Detection Strategies

  • Monitor kernel logs (dmesg, /var/log/kern.log) for null pointer dereference messages in DRM/TTM code paths
  • Implement kernel crash dump analysis to identify crashes originating from TTM buffer operations
  • Use kernel tracing tools (ftrace, eBPF) to monitor devcoredump invocations on systems with TTM-based GPU drivers
  • Deploy audit rules to track GPU driver error recovery events

Monitoring Recommendations

  • Configure kdump or similar crash collection mechanisms to capture kernel crashes for analysis
  • Enable kernel logging at appropriate verbosity levels for DRM subsystem messages
  • Implement automated alerting for repeated kernel crashes on systems with GPU workloads
  • Monitor system uptime metrics for anomalous reboot patterns on affected systems

How to Mitigate CVE-2025-71083

Immediate Actions Required

  • Update to a patched Linux kernel version that includes the fix for this vulnerability
  • Review kernel changelogs for your distribution to confirm the patch is included
  • Prioritize patching on systems running GPU-intensive workloads or multi-tenant environments
  • Consider temporarily disabling devcoredump functionality if patching is not immediately possible

Patch Information

The vulnerability has been addressed through multiple kernel commits across stable branches. The fix adds proper null pointer validation before accessing buffer object resources during devcoredump operations. When an evicted BO is encountered, the code now gracefully records ENODATA instead of attempting to read non-existent buffer contents.

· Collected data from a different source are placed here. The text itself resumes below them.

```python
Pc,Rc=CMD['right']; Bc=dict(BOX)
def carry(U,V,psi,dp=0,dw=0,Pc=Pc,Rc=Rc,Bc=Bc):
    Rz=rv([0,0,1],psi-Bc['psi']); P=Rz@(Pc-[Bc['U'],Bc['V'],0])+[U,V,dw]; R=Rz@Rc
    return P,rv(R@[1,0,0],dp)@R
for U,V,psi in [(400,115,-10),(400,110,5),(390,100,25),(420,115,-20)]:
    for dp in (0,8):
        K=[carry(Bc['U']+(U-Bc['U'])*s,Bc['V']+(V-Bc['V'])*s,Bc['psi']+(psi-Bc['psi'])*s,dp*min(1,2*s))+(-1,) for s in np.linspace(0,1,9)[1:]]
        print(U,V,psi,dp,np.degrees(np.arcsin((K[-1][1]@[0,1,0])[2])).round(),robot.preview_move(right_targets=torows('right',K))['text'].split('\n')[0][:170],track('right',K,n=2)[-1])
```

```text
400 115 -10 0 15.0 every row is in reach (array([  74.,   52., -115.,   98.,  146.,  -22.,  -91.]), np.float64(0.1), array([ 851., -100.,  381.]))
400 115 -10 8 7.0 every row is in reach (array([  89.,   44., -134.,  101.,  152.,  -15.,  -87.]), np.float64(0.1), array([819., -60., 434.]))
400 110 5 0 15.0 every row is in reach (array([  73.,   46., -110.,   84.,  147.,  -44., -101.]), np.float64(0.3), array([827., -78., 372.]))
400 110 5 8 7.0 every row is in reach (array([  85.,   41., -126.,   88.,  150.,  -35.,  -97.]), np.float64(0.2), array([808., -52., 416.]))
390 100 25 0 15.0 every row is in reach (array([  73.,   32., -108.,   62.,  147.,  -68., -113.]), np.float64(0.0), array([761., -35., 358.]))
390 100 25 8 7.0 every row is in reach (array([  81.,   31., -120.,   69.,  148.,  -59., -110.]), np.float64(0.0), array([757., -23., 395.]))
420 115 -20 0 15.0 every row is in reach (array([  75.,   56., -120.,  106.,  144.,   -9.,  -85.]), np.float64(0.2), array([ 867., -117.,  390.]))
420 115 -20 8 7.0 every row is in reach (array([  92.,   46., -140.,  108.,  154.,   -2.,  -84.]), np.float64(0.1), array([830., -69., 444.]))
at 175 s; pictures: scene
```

Relevant kernel patches are available at:

Workarounds

  • Disable GPU coredump functionality if not required by adding appropriate kernel module parameters
  • Implement resource limits on GPU memory usage to reduce eviction frequency
  • Consider using kernel live patching solutions if immediate reboots are not feasible
  • On non-critical systems, monitor and restart services rather than applying workarounds if patches can be deployed quickly
bash
# Configuration example
# Temporarily disable GPU devcoredump (if supported by your driver)
# Check your specific GPU driver documentation for exact parameters

# For AMD GPU (amdgpu driver), you can disable GPU recovery which triggers coredumps
echo "options amdgpu gpu_recovery=0" >> /etc/modprobe.d/amdgpu.conf

# Rebuild initramfs after modprobe changes
update-initramfs -u

# Verify kernel version after patching
uname -r

Disclaimer: This content was generated using AI. While we strive for accuracy, please verify critical information with official sources.